Recently logged, three mishearings of televised reels, two from commercials, one from a joke reel on Facebook, all easily verifiable as to what was said (vs. what I heard when I wasn’t looking at the tv, so didn’t get visual information about the text):


I’m not sure which substance offering body pain relief item 1 came from, but the expression is common in ads of many kinds; Muddy Mat commercials (item 2), for easily washable doormats (especially valuable if you have dogs tracking in mud and dirt), are all over the place; item 3, with BJs (referring to food from a restaurant chain, ostentatiously playing on an abbreviation for fellations), comes from a joke Facebook reel about giving BJs to homeless people, which you can watch here

All three mishearings are surprising if you’re watching the reels they come from; it’s crucial that I was looking away from the tv when I heard paint instead of pain and  money instead of muddy and DJs (disc jockeys) inead of BJs (blow jobs)  — because in all three cases, the intended words appear on-screen.

But still, but still… all three are preposterous; who needs relief from body paint, a mat for the money the dog tracks in, or disk jockeys to give to homeless people?  And worse: the first two items came from commercials I had heard a number of times before, with no mishearing.

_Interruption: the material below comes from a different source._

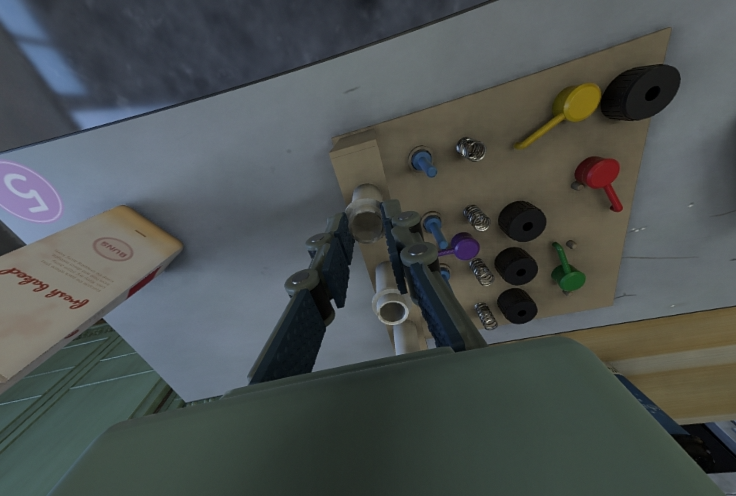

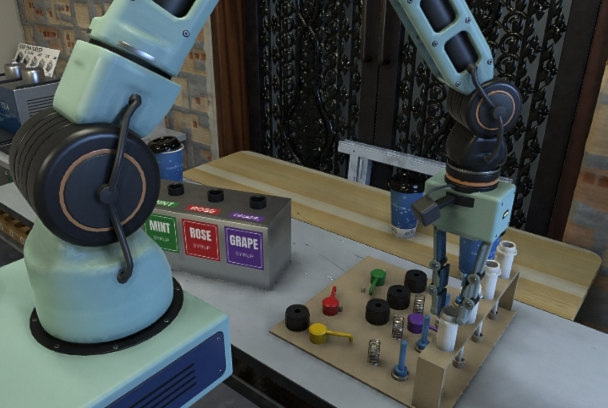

And then once I had that first mishearing, it was inclined to be sticky: on later repetitions, even looking at the screen, my mind very briefly dredged up the mishearing, triggering a startled moment during which I corrected course. A kind of information-retrieval earworm, very annoying.  I have no explanation for this effect, and suspect that most people have experienced nothing of the sort, but there it is.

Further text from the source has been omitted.